Сами литературные кружки первой половины 50-х годов не могли не вызвать в Толстом сначала недоверия, а потом и враждебности. Это было какое-то странное, переходное время от величайшего гнета конца николаевской эпохи к значительной свободе нового царствования. Тяжелая атмосфера недавно пережитого еще не сменилась новой, а лишь медленно и робко вытеснялась ею. Пока длилась осада Севастополя и война, старые принципы и старые правила беспрепятственно царили в жизни и все подчинялись им. Писатели, жившие в то время, надо отдать им полную справедливость, умели недурно приспособиться к обстановке и чувствовали себя и счастливыми, и довольными. Белинский умер в 1848 году, и его место трибуна не было занято никем. Если не о нем, то о его проповеди забыли даже в кружке близких ему лиц и, как дети, вырвавшиеся из-под строгого надзора, предались легкомыслию, самодовольству, увлечению чистой красотой.
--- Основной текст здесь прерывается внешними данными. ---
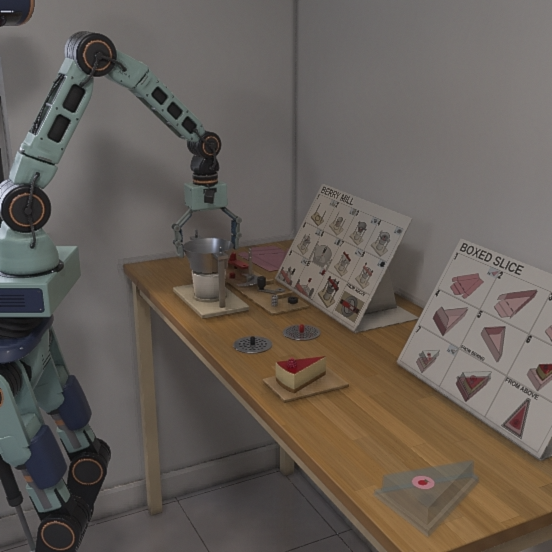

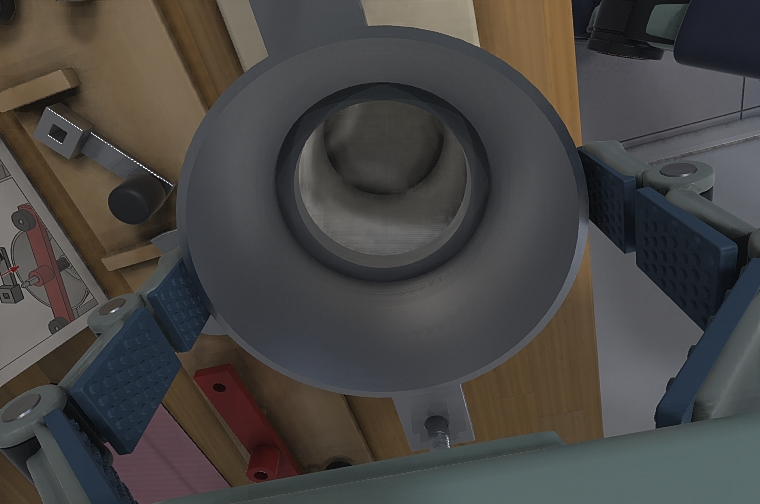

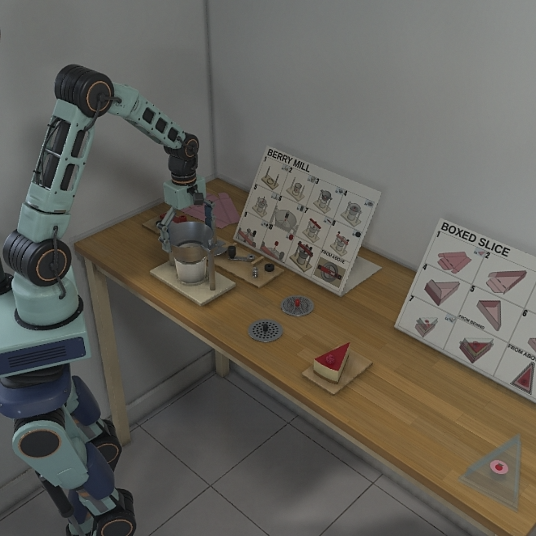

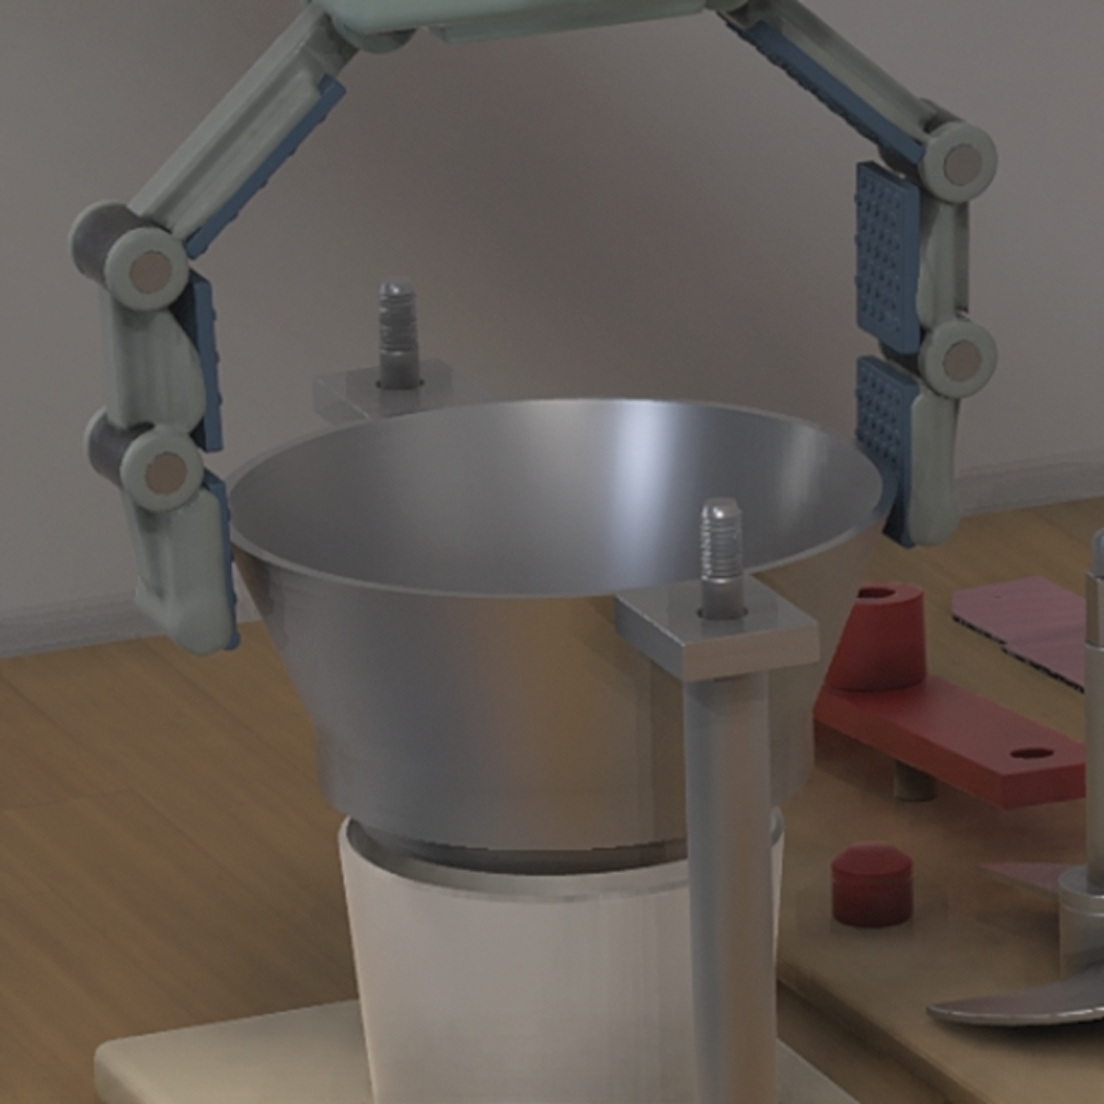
Несколько одностороннее, но в сущности глубоко верное описание литературного легкомыслия того времени дал нам сам Толстой:
“Мне, – рассказывает граф Толстой, – было 26 лет, когда я приехал после войны в Петербург и сошелся с писателями. Меня приняли как своего, льстили мне даже. И не успел я оглянуться, как сословные писательские взгляды на жизнь усвоились мною и уже совершенно изгладили во мне все мои прежние попытки сделаться лучше. Взгляды эти под распущенность моей жизни подставили теорию, которая ее оправдывала. Теория утверждала, что жизнь вообще идет развиваясь и что в этом развитии главное участие принимаем мы, люди мысли, а из людей мысли главное влияние имеем мы, художники, поэты. Наше призвание учить людей, не зная чему: художник-де и поэт учат бессознательно. Я считался чудесным художником и поэтом, и потому мне очень естественно было усвоить эту теорию. И вот я, художник, поэт, писал и учил, сам не зная чему. Мне за это платили деньги, у меня был прекрасный стол, квартира, женщины, общество, у меня была слава: значит то, чему я учил, было очень хорошо. Теория эта о развитии жизни и значении поэзии была вера, и я был одним из жрецов ее. Быть жрецом ее было очень выгодно и приятно. И я довольно долго жил в этой вере, не сомневаясь в ее истинности. Но на второй и особенно на третий год такой жизни я стал сомневаться в непогрешимости этой веры и стал ее исследовать. Первым поводом к сомнению было то, что жрецы этой веры не все были согласны между собою. Одни из них говорили: “Мы – самые хорошие и полезные учителя; мы учим тому, что нужно, а другие учат неправильно”. А другие говорили: “Нет, мы настоящие, а вы учите неправильно”. И они спорили, ссорились, бранились, обманывали, плутовали друг против друга.